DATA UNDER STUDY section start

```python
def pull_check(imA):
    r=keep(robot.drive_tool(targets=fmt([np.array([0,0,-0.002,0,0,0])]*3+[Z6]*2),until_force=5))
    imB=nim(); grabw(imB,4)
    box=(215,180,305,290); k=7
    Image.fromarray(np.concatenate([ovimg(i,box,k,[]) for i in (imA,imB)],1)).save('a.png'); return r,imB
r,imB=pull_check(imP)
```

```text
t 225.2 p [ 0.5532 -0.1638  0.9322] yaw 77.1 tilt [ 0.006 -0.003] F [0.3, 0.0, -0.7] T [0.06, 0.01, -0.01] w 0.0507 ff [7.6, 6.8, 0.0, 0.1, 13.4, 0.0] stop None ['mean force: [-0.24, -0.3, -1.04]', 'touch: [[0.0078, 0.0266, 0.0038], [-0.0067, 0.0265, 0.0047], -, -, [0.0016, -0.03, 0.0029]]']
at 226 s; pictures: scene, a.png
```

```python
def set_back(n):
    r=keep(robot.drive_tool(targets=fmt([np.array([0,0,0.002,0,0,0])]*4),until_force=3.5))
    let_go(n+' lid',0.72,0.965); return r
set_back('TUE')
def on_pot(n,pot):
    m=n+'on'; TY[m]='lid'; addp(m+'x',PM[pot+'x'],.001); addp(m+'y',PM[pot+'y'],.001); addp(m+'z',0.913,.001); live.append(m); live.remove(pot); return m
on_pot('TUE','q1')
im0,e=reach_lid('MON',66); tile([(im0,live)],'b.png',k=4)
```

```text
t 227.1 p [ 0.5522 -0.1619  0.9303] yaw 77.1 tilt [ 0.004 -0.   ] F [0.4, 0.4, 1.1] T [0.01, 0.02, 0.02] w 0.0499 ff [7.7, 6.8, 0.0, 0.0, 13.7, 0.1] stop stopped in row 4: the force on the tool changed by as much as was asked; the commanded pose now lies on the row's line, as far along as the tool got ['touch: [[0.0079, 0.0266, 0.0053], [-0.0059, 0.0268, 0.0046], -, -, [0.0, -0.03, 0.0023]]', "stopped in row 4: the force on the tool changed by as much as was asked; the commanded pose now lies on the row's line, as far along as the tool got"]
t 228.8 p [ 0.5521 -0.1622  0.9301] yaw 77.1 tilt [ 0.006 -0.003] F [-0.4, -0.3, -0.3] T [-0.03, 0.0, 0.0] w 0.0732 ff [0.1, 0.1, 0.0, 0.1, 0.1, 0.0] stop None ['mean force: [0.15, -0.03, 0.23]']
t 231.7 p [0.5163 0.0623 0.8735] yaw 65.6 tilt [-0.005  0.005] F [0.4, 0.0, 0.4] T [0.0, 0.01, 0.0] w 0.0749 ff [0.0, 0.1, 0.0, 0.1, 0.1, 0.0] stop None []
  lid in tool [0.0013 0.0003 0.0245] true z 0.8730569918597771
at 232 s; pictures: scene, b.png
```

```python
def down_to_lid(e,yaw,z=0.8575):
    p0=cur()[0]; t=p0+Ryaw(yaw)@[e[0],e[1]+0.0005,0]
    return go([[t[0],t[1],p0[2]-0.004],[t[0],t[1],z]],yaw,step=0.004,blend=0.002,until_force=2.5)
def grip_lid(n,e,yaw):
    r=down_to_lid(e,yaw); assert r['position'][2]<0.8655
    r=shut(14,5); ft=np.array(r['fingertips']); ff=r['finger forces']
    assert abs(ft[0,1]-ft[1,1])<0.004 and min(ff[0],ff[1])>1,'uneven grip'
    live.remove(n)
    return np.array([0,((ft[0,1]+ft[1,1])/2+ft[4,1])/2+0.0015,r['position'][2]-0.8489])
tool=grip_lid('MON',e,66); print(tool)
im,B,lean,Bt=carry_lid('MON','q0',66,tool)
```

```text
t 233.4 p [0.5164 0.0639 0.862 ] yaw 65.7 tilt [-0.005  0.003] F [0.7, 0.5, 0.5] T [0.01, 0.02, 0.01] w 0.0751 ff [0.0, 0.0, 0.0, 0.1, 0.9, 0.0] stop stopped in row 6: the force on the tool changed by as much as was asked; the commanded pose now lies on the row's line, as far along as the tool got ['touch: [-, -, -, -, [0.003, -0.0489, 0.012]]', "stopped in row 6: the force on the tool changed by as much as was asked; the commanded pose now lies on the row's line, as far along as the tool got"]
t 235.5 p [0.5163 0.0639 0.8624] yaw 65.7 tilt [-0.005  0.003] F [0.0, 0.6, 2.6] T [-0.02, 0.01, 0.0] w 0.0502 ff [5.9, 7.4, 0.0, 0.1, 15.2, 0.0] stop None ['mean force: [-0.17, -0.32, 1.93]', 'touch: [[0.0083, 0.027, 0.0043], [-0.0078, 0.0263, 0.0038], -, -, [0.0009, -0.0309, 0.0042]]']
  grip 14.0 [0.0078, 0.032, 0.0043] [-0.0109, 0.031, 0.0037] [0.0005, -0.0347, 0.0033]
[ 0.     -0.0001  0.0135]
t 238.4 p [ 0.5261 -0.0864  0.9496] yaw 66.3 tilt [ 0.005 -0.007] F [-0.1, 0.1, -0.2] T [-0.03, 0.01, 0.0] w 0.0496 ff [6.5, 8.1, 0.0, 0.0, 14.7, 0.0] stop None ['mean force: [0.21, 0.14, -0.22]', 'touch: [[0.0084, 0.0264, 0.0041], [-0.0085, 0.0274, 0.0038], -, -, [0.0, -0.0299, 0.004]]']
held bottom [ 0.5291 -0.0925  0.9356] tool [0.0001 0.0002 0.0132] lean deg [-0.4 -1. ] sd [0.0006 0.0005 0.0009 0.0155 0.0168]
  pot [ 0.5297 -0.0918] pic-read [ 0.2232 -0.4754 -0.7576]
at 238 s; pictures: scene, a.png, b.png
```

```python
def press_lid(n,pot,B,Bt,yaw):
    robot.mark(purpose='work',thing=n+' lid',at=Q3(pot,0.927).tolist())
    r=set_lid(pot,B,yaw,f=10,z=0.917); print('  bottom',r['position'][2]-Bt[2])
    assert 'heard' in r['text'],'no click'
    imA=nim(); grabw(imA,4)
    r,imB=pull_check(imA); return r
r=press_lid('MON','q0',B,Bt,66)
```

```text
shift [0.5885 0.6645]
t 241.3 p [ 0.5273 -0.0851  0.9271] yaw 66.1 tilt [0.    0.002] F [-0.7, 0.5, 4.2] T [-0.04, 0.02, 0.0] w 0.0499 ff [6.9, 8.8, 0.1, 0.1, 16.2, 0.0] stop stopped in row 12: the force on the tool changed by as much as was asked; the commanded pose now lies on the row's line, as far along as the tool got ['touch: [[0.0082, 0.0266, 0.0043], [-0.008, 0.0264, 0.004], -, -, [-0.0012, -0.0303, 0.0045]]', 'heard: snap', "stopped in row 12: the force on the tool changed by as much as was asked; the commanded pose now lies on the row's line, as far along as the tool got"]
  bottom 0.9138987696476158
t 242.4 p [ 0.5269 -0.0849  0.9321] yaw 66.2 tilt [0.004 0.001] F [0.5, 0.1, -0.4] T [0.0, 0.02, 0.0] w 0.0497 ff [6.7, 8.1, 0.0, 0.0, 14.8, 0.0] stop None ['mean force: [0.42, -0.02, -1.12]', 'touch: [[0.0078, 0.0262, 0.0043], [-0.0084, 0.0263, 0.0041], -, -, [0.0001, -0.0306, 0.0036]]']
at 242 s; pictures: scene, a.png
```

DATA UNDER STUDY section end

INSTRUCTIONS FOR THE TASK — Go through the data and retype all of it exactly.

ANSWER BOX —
```python
def pull_check(imA):
    r=keep(robot.drive_tool(targets=fmt([np.array([0,0,-0.002,0,0,0])]*3+[Z6]*2),until_force=5))
    imB=nim(); grabw(imB,4)
    box=(215,180,305,290); k=7
    Image.fromarray(np.concatenate([ovimg(i,box,k,[]) for i in (imA,imB)],1)).save('a.png'); return r,imB
r,imB=pull_check(imP)
```

```text
t 225.2 p [ 0.5532 -0.1638  0.9322] yaw 77.1 tilt [ 0.006 -0.003] F [0.3, 0.0, -0.7] T [0.06, 0.01, -0.01] w 0.0507 ff [7.6, 6.8, 0.0, 0.1, 13.4, 0.0] stop None ['mean force: [-0.24, -0.3, -1.04]', 'touch: [[0.0078, 0.0266, 0.0038], [-0.0067, 0.0265, 0.0047], -, -, [0.0016, -0.03, 0.0029]]']
at 226 s; pictures: scene, a.png
```

```python
def set_back(n):
    r=keep(robot.drive_tool(targets=fmt([np.array([0,0,0.002,0,0,0])]*4),until_force=3.5))
    let_go(n+' lid',0.72,0.965); return r
set_back('TUE')
def on_pot(n,pot):
    m=n+'on'; TY[m]='lid'; addp(m+'x',PM[pot+'x'],.001); addp(m+'y',PM[pot+'y'],.001); addp(m+'z',0.913,.001); live.append(m); live.remove(pot); return m
on_pot('TUE','q1')
im0,e=reach_lid('MON',66); tile([(im0,live)],'b.png',k=4)
```

```text
t 227.1 p [ 0.5522 -0.1619  0.9303] yaw 77.1 tilt [ 0.004 -0.   ] F [0.4, 0.4, 1.1] T [0.01, 0.02, 0.02] w 0.0499 ff [7.7, 6.8, 0.0, 0.0, 13.7, 0.1] stop stopped in row 4: the force on the tool changed by as much as was asked; the commanded pose now lies on the row's line, as far along as the tool got ['touch: [[0.0079, 0.0266, 0.0053], [-0.0059, 0.0268, 0.0046], -, -, [0.0, -0.03, 0.0023]]', "stopped in row 4: the force on the tool changed by as much as was asked; the commanded pose now lies on the row's line, as far along as the tool got"]
t 228.8 p [ 0.5521 -0.1622  0.9301] yaw 77.1 tilt [ 0.006 -0.003] F [-0.4, -0.3, -0.3] T [-0.03, 0.0, 0.0] w 0.0732 ff [0.1, 0.1, 0.0, 0.1, 0.1, 0.0] stop None ['mean force: [0.15, -0.03, 0.23]']
t 231.7 p [0.5163 0.0623 0.8735] yaw 65.6 tilt [-0.005  0.005] F [0.4, 0.0, 0.4] T [0.0, 0.01, 0.0] w 0.0749 ff [0.0, 0.1, 0.0, 0.1, 0.1, 0.0] stop None []
  lid in tool [0.0013 0.0003 0.0245] true z 0.8730569918597771
at 232 s; pictures: scene, b.png
```

```python
def down_to_lid(e,yaw,z=0.8575):
    p0=cur()[0]; t=p0+Ryaw(yaw)@[e[0],e[1]+0.0005,0]
    return go([[t[0],t[1],p0[2]-0.004],[t[0],t[1],z]],yaw,step=0.004,blend=0.002,until_force=2.5)
def grip_lid(n,e,yaw):
    r=down_to_lid(e,yaw); assert r['position'][2]<0.8655
    r=shut(14,5); ft=np.array(r['fingertips']); ff=r['finger forces']
    assert abs(ft[0,1]-ft[1,1])<0.004 and min(ff[0],ff[1])>1,'uneven grip'
    live.remove(n)
    return np.array([0,((ft[0,1]+ft[1,1])/2+ft[4,1])/2+0.0015,r['position'][2]-0.8489])
tool=grip_lid('MON',e,66); print(tool)
im,B,lean,Bt=carry_lid('MON','q0',66,tool)
```

```text
t 233.4 p [0.5164 0.0639 0.862 ] yaw 65.7 tilt [-0.005  0.003] F [0.7, 0.5, 0.5] T [0.01, 0.02, 0.01] w 0.0751 ff [0.0, 0.0, 0.0, 0.1, 0.9, 0.0] stop stopped in row 6: the force on the tool changed by as much as was asked; the commanded pose now lies on the row's line, as far along as the tool got ['touch: [-, -, -, -, [0.003, -0.0489, 0.012]]', "stopped in row 6: the force on the tool changed by as much as was asked; the commanded pose now lies on the row's line, as far along as the tool got"]
t 235.5 p [0.5163 0.0639 0.8624] yaw 65.7 tilt [-0.005  0.003] F [0.0, 0.6, 2.6] T [-0.02, 0.01, 0.0] w 0.0502 ff [5.9, 7.4, 0.0, 0.1, 15.2, 0.0] stop None ['mean force: [-0.17, -0.32, 1.93]', 'touch: [[0.0083, 0.027, 0.0043], [-0.0078, 0.0263, 0.0038], -, -, [0.0009, -0.0309, 0.0042]]']
  grip 14.0 [0.0078, 0.032, 0.0043] [-0.0109, 0.031, 0.0037] [0.0005, -0.0347, 0.0033]
[ 0.     -0.0001  0.0135]
t 238.4 p [ 0.5261 -0.0864  0.9496] yaw 66.3 tilt [ 0.005 -0.007] F [-0.1, 0.1, -0.2] T [-0.03, 0.01, 0.0] w 0.0496 ff [6.5, 8.1, 0.0, 0.0, 14.7, 0.0] stop None ['mean force: [0.21, 0.14, -0.22]', 'touch: [[0.0084, 0.0264, 0.0041], [-0.0085, 0.0274, 0.0038], -, -, [0.0, -0.0299, 0.004]]']
held bottom [ 0.5291 -0.0925  0.9356] tool [0.0001 0.0002 0.0132] lean deg [-0.4 -1. ] sd [0.0006 0.0005 0.0009 0.0155 0.0168]
  pot [ 0.5297 -0.0918] pic-read [ 0.2232 -0.4754 -0.7576]
at 238 s; pictures: scene, a.png, b.png
```

```python
def press_lid(n,pot,B,Bt,yaw):
    robot.mark(purpose='work',thing=n+' lid',at=Q3(pot,0.927).tolist())
    r=set_lid(pot,B,yaw,f=10,z=0.917); print('  bottom',r['position'][2]-Bt[2])
    assert 'heard' in r['text'],'no click'
    imA=nim(); grabw(imA,4)
    r,imB=pull_check(imA); return r
r=press_lid('MON','q0',B,Bt,66)
```

```text
shift [0.5885 0.6645]
t 241.3 p [ 0.5273 -0.0851  0.9271] yaw 66.1 tilt [0.    0.002] F [-0.7, 0.5, 4.2] T [-0.04, 0.02, 0.0] w 0.0499 ff [6.9, 8.8, 0.1, 0.1, 16.2, 0.0] stop stopped in row 12: the force on the tool changed by as much as was asked; the commanded pose now lies on the row's line, as far along as the tool got ['touch: [[0.0082, 0.0266, 0.0043], [-0.008, 0.0264, 0.004], -, -, [-0.0012, -0.0303, 0.0045]]', 'heard: snap', "stopped in row 12: the force on the tool changed by as much as was asked; the commanded pose now lies on the row's line, as far along as the tool got"]
  bottom 0.9138987696476158
t 242.4 p [ 0.5269 -0.0849  0.9321] yaw 66.2 tilt [0.004 0.001] F [0.5, 0.1, -0.4] T [0.0, 0.02, 0.0] w 0.0497 ff [6.7, 8.1, 0.0, 0.0, 14.8, 0.0] stop None ['mean force: [0.42, -0.02, -1.12]', 'touch: [[0.0078, 0.0262, 0.0043], [-0.0084, 0.0263, 0.0041], -, -, [0.0001, -0.0306, 0.0036]]']
at 242 s; pictures: scene, a.png
```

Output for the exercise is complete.